On Feb 11, 2008, at 8:59 AM, William A. Rowe, Jr. wrote:

Niclas Hedhman wrote:
On Monday 04 February 2008 04:11, Robert Burrell Donkin wrote:
STM that something along these lines would be a more lightweight but
equally effective process. we could ask the PPMC if it's pruned
inactive committers from the graudation list.
Personally, I don't see a difference between inactive committers in a podling than for a TLP.

I think there is a big difference between pruning committers from a podling and doing so for a TLP.

A podling is created with anyone who can sign an ICLA, accepted as a committer. The understanding that everyone who signs up will actually show up. In practice, this is not true, not necessarily due to any bad faith on anyone's part. So at graduation, the incubator PMC has to decide whether there is a community with independent actors who are "committed" to making the project a continuing effort. If there are committers who are not actually contributing, it makes the PMC's job a lot harder. It also diminishes the concept of meritocracy when folks who never participated are granted privileges that they didn't earn.

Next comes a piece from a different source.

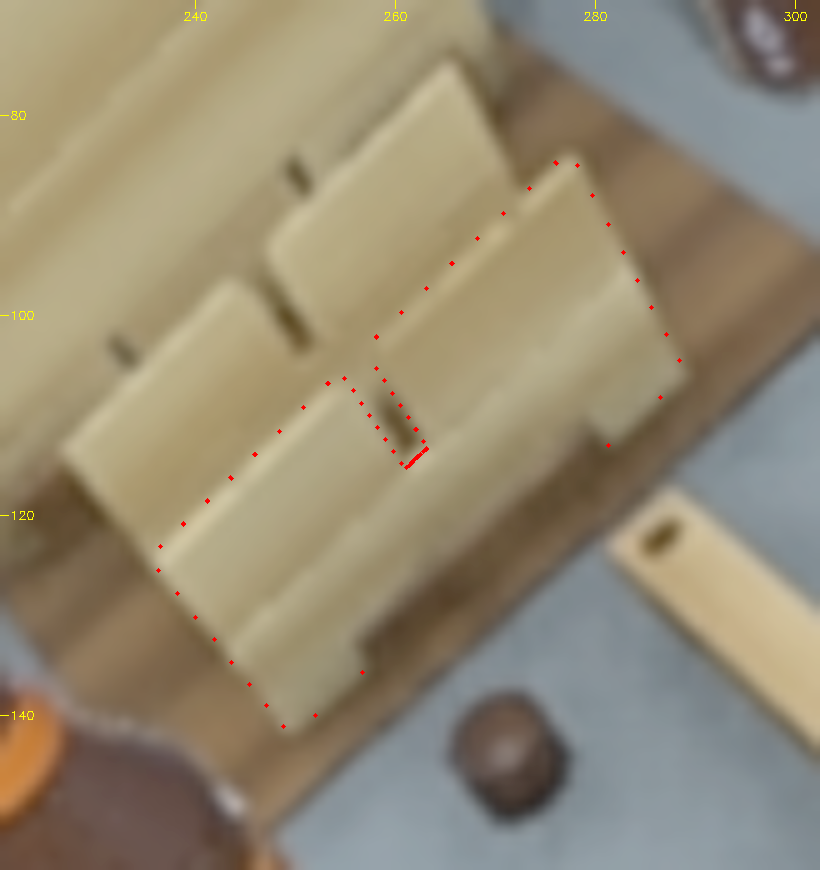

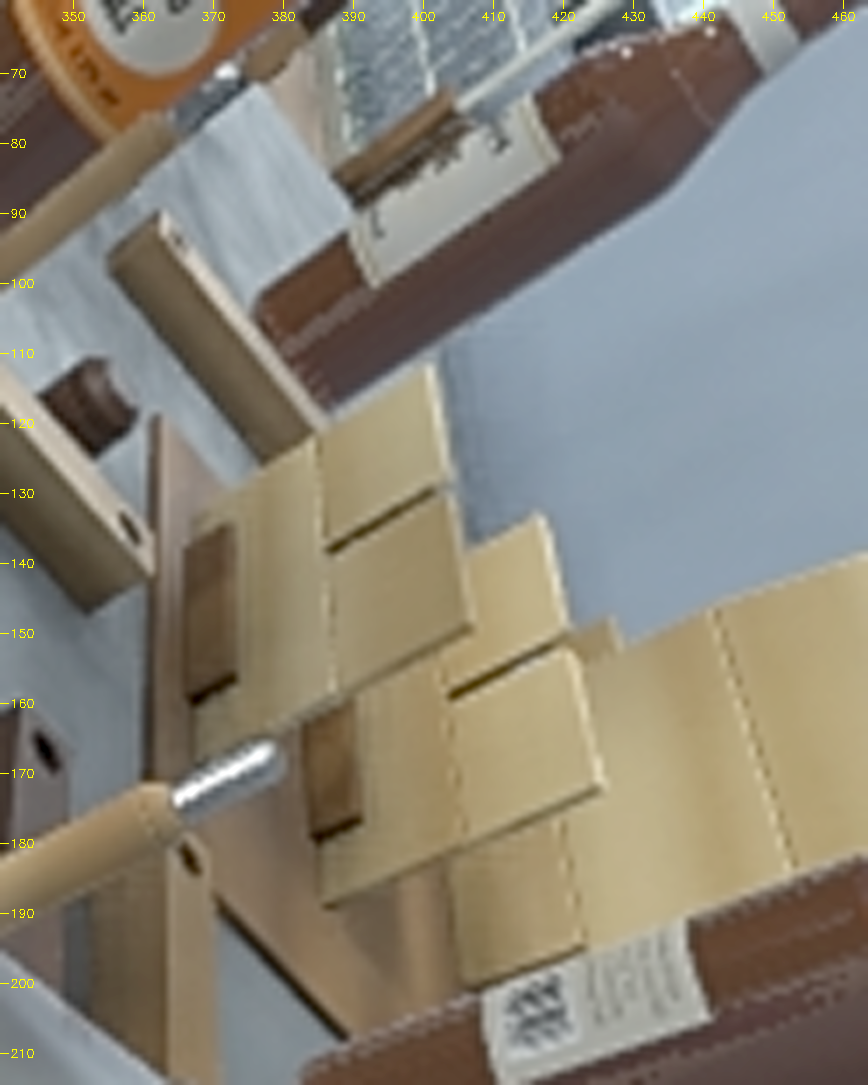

On the other hand, a duly constituted PMC doesn't allow non- participants to become committers or PMC members. Everyone must be voted in as committer or PMC member.

Should existing projects "prune" their committer lists on an annual basis? I think there is no need.

The only argument for doing so is subversion access by 'abandoned' accounts. With the oversight of commit logs, in practice this is not an issue, so the one aspect that root might be concerned with is a user who does not use their people.apache.org shell login for a substantial period of time. And
those cases would be better handled by infrastructure with an ASF-wide
policy to achieve their goals of security for the foundation machines.

So I don't see a difference with 'pruning' TLP committers. The only time I'd encourage it is to revoke bits that we never used (you'll notice over the long history of a project folks are given commit privs and never use
them.  In this case, the project didn't have a chance to perform any
oversight if the privilege was used correctly, time makes it less likely
that the project will pay appropriate attention.)

This is almost the exact same issue with a podling; if a user never actually
participates, as the project graduates should they remain a committer?

The difference is that committers in a TLP have been granted this privilege based on their merit, not just by updating a wiki page saying that they're interested.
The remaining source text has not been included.